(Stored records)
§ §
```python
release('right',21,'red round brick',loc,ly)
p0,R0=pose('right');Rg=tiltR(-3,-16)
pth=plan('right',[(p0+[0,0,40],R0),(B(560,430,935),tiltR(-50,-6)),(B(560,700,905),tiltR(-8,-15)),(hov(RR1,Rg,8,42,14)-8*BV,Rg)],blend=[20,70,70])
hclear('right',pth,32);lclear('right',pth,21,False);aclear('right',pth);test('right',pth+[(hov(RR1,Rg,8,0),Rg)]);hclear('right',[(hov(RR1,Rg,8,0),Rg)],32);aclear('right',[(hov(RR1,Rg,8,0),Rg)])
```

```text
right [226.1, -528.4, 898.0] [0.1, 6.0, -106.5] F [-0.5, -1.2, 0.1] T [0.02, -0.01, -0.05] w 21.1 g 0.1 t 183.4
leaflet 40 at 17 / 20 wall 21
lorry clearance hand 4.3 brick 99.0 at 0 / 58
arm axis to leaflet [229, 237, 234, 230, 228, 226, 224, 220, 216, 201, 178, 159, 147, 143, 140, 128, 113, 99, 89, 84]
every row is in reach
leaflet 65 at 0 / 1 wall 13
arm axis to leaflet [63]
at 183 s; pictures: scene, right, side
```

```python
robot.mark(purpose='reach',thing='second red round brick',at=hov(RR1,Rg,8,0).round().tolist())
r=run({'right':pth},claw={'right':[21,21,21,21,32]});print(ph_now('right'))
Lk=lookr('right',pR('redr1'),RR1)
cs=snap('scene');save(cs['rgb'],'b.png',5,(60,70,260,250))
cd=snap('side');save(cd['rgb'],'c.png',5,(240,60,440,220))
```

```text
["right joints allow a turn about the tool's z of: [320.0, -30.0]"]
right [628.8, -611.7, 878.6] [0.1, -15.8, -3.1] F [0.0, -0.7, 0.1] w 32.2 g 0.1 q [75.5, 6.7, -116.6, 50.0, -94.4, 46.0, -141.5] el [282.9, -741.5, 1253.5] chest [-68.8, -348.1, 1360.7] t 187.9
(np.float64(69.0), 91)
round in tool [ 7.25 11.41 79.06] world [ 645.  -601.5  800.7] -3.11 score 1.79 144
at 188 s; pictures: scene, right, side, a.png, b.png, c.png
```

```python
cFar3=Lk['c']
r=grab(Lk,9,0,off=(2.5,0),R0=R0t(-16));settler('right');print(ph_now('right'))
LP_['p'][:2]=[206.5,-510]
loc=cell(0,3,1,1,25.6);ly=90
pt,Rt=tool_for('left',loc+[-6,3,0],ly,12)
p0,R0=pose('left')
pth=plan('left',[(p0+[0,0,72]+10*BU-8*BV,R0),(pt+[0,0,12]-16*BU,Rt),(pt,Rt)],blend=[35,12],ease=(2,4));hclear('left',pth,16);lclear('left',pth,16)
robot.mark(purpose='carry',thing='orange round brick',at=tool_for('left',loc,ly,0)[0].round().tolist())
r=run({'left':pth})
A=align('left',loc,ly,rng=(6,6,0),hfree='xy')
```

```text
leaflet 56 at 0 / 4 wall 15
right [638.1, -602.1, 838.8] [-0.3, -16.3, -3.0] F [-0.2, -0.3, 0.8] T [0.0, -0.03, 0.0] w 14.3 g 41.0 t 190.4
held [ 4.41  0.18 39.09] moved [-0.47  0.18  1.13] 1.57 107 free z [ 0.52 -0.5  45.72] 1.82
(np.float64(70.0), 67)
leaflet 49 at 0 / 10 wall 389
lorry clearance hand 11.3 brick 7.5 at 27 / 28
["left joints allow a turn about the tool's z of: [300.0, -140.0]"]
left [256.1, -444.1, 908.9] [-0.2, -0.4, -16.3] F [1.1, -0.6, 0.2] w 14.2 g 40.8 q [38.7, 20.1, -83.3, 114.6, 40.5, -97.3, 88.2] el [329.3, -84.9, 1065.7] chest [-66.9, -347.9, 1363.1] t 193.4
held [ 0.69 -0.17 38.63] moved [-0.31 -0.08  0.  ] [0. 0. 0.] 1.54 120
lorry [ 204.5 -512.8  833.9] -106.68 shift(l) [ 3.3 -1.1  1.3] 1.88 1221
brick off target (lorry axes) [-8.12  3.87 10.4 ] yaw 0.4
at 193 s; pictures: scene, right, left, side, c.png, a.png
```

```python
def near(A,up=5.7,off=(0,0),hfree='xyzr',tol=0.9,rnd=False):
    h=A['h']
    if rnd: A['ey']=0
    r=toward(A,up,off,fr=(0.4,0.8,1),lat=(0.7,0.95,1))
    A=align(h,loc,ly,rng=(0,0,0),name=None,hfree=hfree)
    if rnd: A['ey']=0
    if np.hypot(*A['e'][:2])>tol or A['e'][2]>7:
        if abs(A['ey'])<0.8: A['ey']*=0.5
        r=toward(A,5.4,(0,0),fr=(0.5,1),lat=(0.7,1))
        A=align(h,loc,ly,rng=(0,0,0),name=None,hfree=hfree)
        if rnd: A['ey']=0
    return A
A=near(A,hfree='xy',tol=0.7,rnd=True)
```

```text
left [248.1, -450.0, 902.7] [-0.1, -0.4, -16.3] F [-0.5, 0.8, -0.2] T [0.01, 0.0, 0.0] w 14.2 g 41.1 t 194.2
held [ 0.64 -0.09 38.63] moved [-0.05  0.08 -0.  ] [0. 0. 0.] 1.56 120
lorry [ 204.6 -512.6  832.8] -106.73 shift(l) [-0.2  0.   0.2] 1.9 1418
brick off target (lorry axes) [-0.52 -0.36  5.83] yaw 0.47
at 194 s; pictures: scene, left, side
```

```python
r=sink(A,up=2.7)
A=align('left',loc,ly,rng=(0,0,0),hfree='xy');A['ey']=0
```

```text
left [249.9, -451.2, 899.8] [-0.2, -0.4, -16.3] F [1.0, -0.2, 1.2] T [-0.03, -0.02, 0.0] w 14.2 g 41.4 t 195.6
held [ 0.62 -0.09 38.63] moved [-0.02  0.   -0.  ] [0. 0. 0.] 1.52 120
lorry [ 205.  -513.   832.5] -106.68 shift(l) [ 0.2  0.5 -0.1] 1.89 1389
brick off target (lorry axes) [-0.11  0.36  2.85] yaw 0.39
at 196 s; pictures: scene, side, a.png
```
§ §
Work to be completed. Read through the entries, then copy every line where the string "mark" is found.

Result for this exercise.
robot.mark(purpose='reach',thing='second red round brick',at=hov(RR1,Rg,8,0).round().tolist())
robot.mark(purpose='carry',thing='orange round brick',at=tool_for('left',loc,ly,0)[0].round().tolist())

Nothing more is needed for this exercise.